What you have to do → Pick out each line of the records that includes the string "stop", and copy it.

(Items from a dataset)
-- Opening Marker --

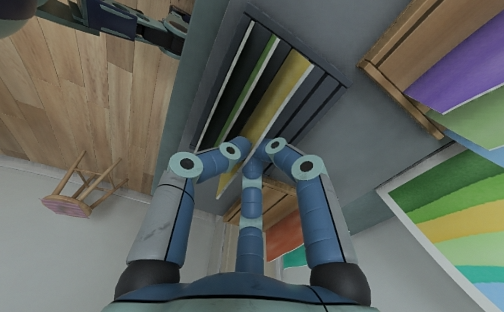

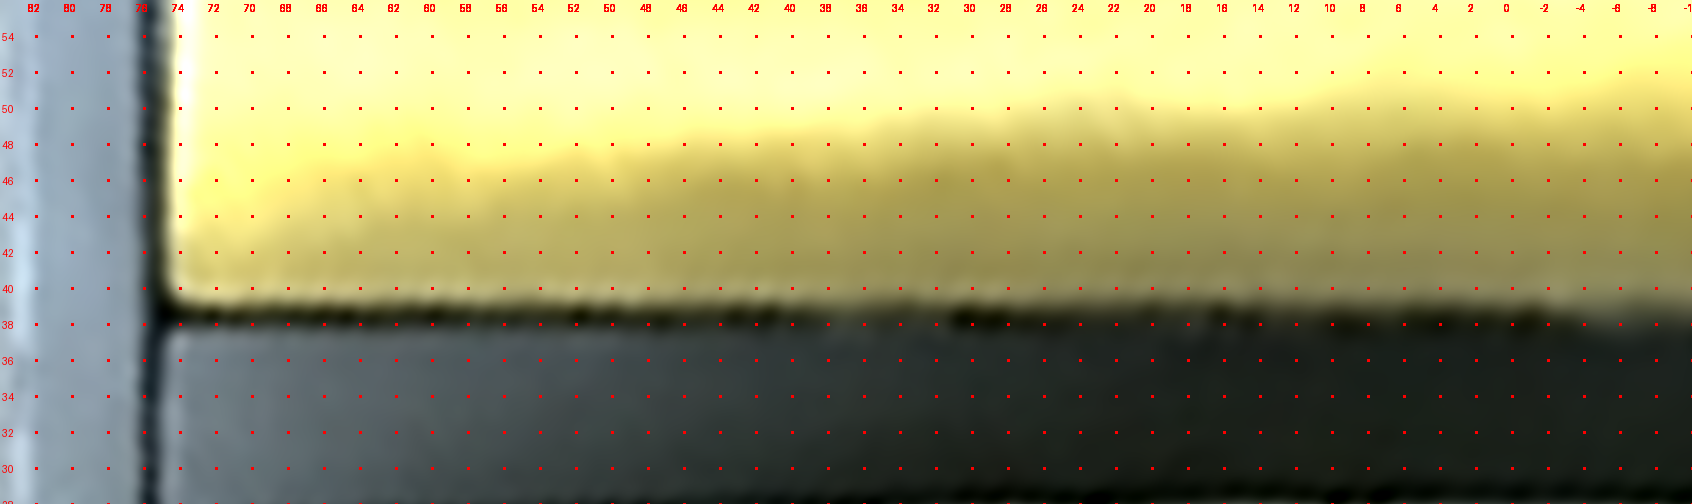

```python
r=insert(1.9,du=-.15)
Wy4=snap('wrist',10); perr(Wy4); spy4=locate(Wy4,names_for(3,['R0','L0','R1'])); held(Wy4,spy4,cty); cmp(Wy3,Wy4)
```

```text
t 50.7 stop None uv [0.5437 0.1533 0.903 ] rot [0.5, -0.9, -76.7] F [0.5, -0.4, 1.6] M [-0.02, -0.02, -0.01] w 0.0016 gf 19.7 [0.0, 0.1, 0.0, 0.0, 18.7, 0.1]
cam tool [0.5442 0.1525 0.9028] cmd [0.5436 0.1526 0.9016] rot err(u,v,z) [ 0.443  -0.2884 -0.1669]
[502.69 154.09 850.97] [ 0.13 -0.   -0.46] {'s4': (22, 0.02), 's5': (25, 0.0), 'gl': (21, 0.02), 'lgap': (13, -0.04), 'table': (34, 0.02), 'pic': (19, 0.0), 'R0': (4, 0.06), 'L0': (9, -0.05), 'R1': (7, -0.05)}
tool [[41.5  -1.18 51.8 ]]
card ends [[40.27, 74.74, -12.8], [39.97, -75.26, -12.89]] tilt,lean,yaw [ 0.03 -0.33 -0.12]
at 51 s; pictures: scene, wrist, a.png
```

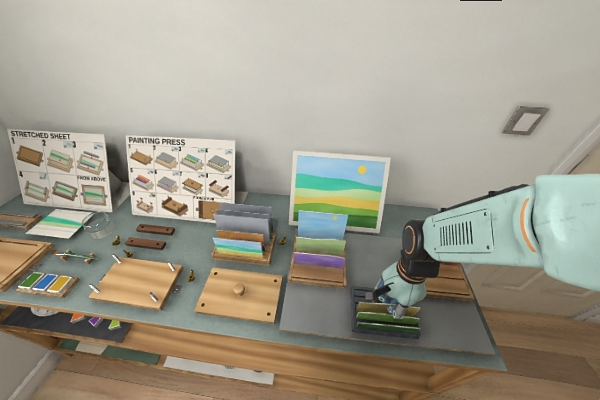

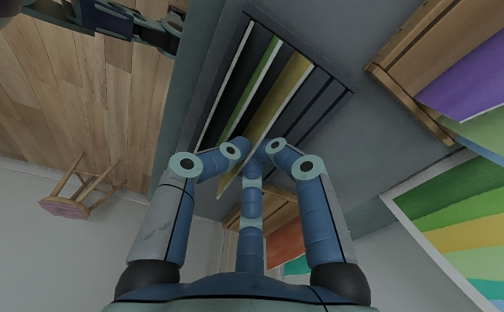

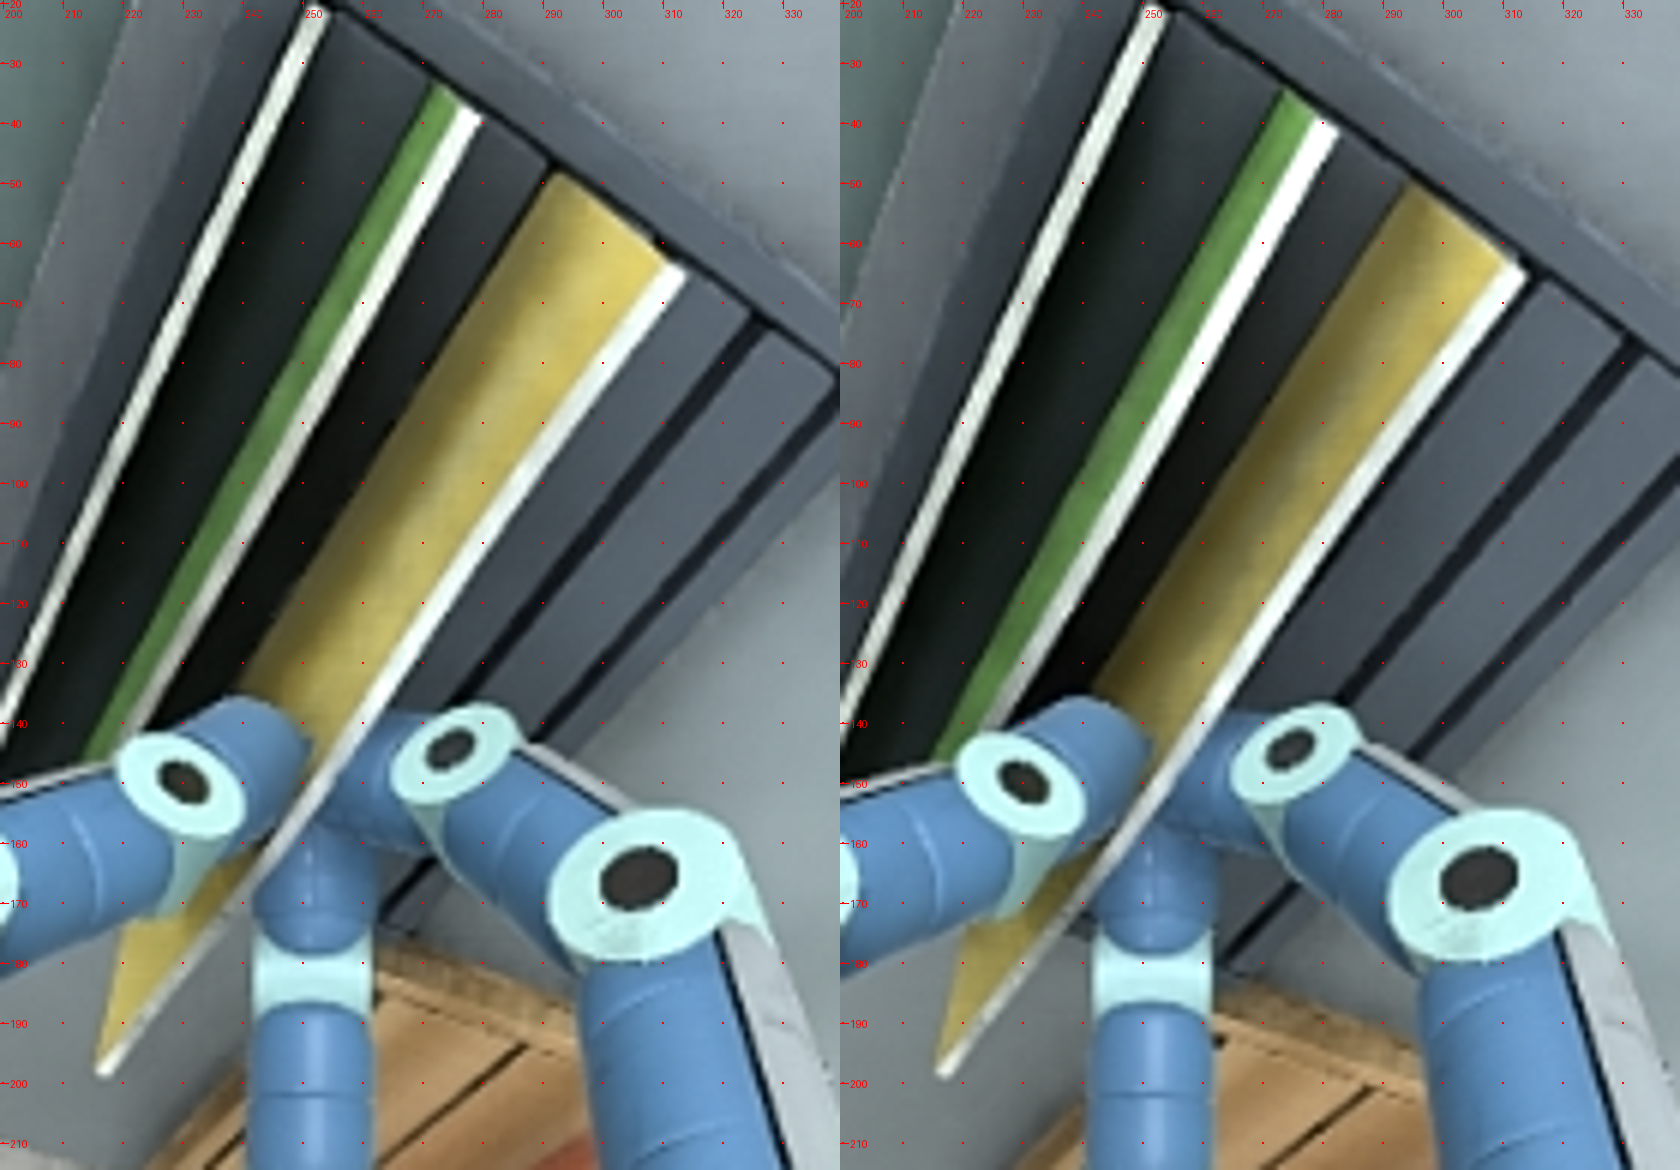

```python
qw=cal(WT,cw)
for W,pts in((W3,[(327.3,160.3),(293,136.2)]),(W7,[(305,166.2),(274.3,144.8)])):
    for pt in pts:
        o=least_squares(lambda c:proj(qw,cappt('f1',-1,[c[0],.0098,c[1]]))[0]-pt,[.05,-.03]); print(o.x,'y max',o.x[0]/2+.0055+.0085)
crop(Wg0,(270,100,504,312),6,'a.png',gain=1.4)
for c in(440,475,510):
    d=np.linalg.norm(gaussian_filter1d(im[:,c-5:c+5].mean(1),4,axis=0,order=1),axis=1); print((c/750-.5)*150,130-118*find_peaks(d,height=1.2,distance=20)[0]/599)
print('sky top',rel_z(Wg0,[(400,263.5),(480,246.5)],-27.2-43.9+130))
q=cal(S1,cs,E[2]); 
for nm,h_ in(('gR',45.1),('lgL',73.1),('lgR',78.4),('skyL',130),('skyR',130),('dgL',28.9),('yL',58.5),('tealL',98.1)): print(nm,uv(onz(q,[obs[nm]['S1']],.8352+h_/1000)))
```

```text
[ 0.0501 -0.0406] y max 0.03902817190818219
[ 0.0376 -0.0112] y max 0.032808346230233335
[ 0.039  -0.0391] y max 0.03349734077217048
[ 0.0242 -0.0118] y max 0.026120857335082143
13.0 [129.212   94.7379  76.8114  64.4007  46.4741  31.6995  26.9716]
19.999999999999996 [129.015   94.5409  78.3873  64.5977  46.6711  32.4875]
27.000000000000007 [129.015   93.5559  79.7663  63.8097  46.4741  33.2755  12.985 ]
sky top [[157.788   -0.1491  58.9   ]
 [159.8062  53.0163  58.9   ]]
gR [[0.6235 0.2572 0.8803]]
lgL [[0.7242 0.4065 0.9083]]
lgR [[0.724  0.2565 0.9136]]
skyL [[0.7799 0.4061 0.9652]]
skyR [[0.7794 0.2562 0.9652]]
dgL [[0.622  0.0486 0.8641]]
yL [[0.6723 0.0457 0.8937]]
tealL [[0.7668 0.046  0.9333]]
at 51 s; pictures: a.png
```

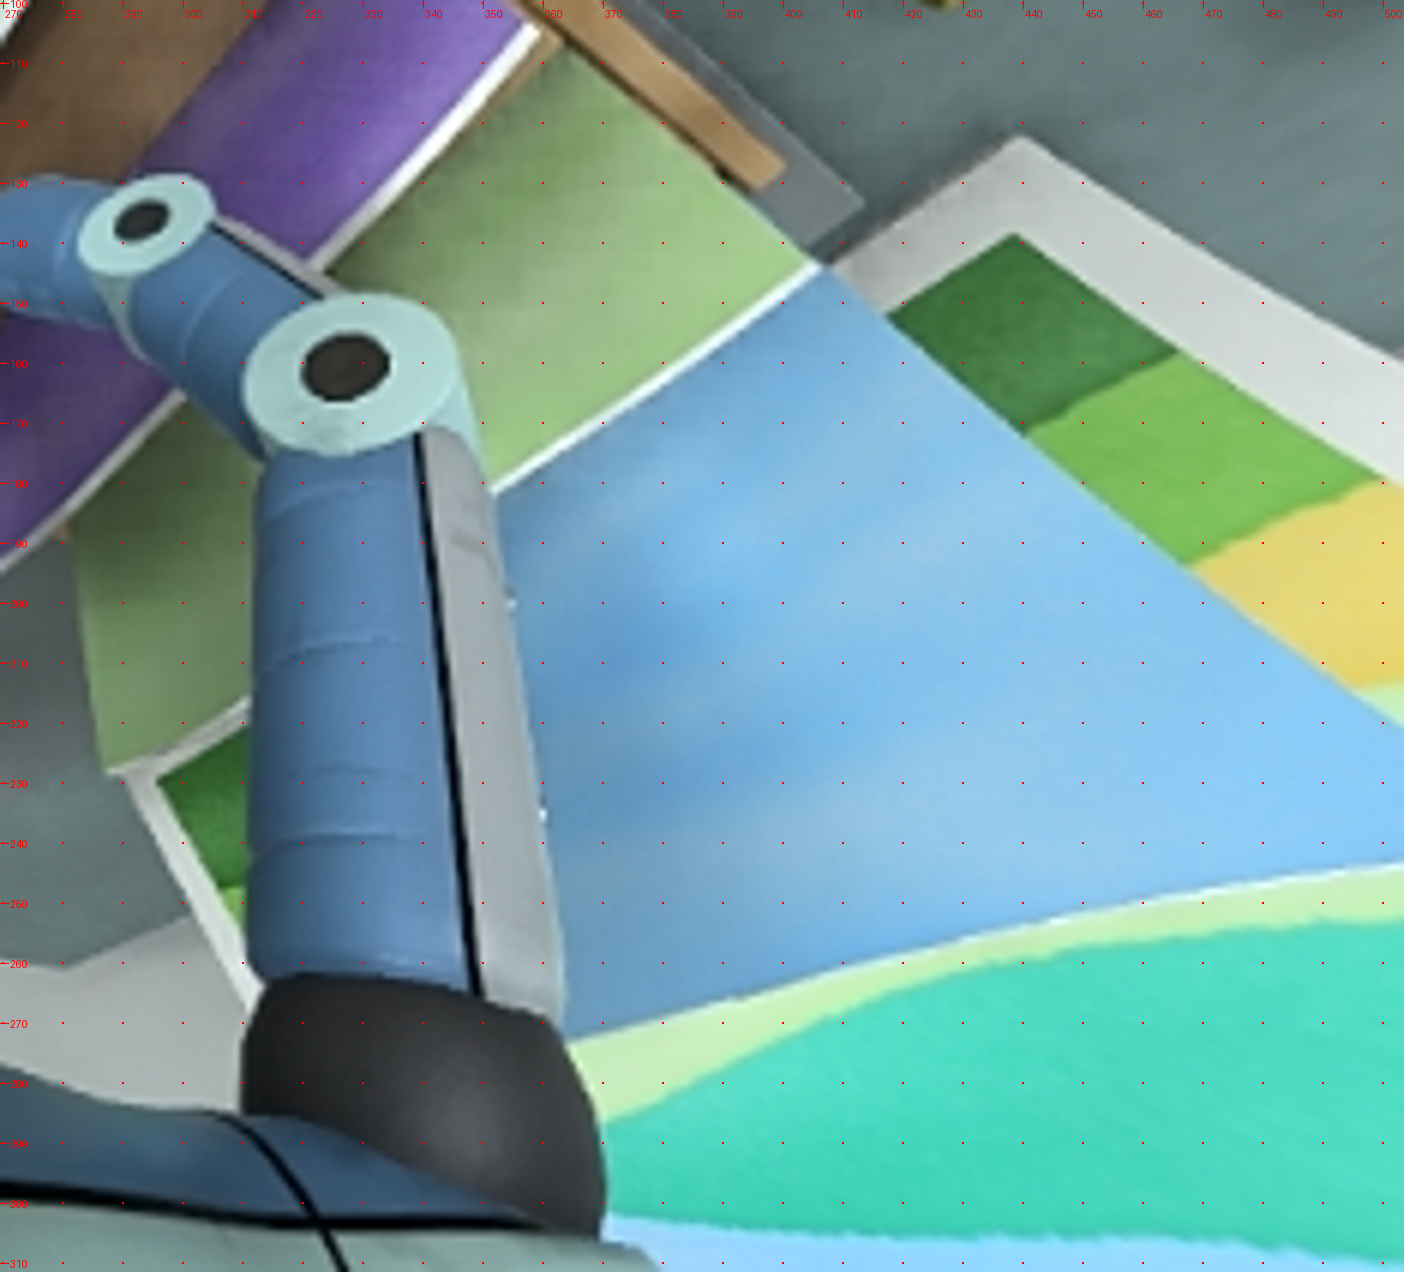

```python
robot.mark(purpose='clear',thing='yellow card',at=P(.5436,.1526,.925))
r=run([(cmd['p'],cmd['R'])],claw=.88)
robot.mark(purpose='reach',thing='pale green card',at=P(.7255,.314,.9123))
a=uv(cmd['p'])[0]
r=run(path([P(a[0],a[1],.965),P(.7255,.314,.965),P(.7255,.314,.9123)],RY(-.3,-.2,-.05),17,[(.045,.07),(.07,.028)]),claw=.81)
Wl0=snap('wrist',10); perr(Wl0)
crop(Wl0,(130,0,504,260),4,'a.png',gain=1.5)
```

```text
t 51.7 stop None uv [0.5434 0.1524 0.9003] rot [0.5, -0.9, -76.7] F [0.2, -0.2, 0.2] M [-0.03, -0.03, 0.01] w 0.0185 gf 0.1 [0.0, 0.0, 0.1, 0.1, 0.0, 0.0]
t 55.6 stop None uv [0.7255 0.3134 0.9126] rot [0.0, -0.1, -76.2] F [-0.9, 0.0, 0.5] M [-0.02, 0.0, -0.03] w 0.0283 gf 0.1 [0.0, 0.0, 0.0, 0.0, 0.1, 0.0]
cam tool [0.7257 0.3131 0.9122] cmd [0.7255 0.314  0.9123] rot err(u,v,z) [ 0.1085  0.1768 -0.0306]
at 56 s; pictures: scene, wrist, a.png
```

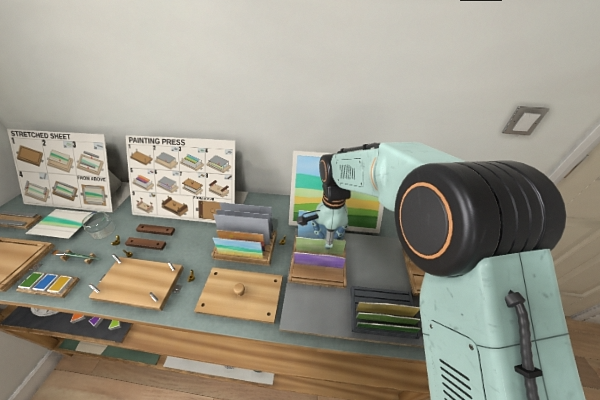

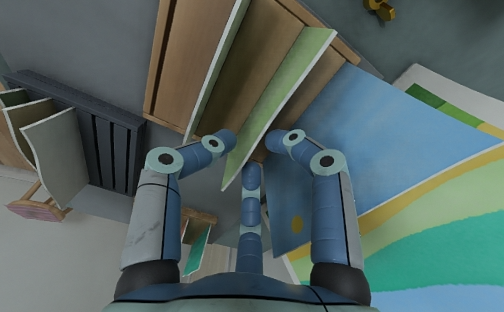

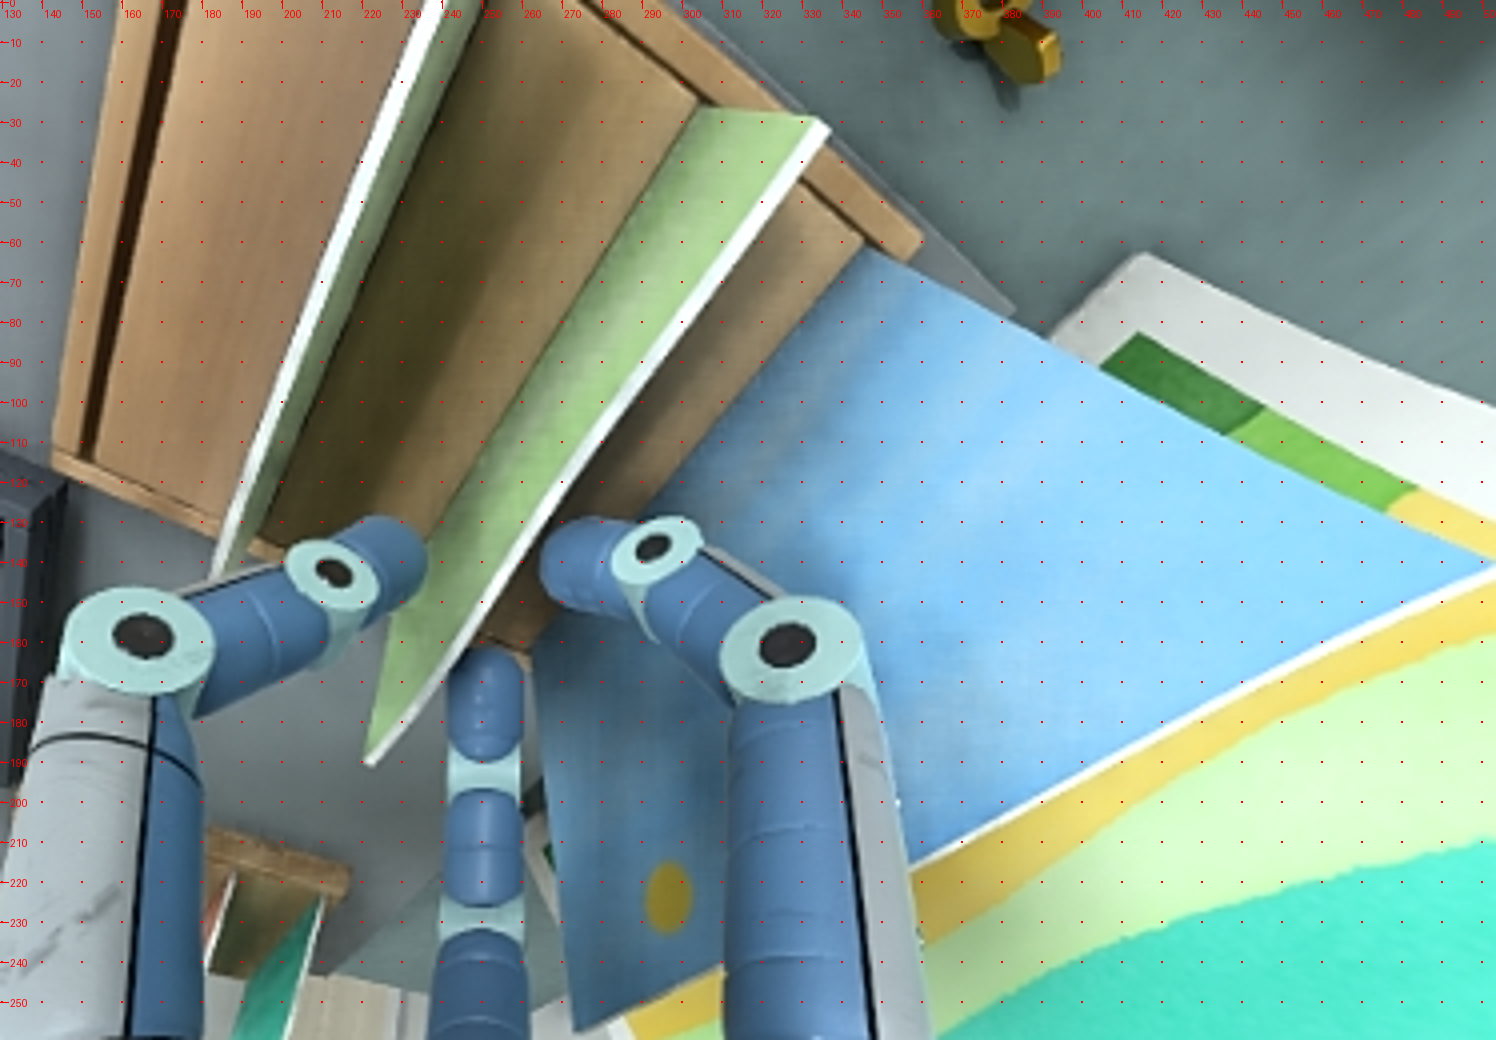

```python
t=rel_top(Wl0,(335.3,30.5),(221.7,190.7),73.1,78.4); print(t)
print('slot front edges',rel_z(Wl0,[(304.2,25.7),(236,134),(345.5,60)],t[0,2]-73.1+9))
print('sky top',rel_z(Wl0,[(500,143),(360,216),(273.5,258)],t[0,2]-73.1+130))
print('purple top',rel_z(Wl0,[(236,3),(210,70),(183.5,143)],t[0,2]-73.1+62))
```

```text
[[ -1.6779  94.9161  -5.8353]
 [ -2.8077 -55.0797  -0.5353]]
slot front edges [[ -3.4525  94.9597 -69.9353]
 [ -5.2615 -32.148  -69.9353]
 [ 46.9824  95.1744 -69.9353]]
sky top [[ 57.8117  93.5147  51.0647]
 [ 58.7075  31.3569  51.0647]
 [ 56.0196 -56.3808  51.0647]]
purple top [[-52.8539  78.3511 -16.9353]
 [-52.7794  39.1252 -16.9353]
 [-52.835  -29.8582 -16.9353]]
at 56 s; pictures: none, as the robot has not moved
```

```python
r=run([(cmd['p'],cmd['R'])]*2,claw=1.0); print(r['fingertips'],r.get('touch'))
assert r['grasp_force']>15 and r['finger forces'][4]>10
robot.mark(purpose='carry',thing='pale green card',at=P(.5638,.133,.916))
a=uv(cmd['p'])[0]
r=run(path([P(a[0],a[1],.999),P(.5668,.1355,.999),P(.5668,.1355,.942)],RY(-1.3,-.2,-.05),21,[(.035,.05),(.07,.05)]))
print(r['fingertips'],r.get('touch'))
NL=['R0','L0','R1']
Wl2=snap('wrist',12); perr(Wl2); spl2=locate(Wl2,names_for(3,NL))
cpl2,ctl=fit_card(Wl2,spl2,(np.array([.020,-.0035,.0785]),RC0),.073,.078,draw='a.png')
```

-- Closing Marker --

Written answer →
t 50.7 stop None uv [0.5437 0.1533 0.903 ] rot [0.5, -0.9, -76.7] F [0.5, -0.4, 1.6] M [-0.02, -0.02, -0.01] w 0.0016 gf 19.7 [0.0, 0.1, 0.0, 0.0, 18.7, 0.1]
t 51.7 stop None uv [0.5434 0.1524 0.9003] rot [0.5, -0.9, -76.7] F [0.2, -0.2, 0.2] M [-0.03, -0.03, 0.01] w 0.0185 gf 0.1 [0.0, 0.0, 0.1, 0.1, 0.0, 0.0]
t 55.6 stop None uv [0.7255 0.3134 0.9126] rot [0.0, -0.1, -76.2] F [-0.9, 0.0, 0.5] M [-0.02, 0.0, -0.03] w 0.0283 gf 0.1 [0.0, 0.0, 0.0, 0.0, 0.1, 0.0]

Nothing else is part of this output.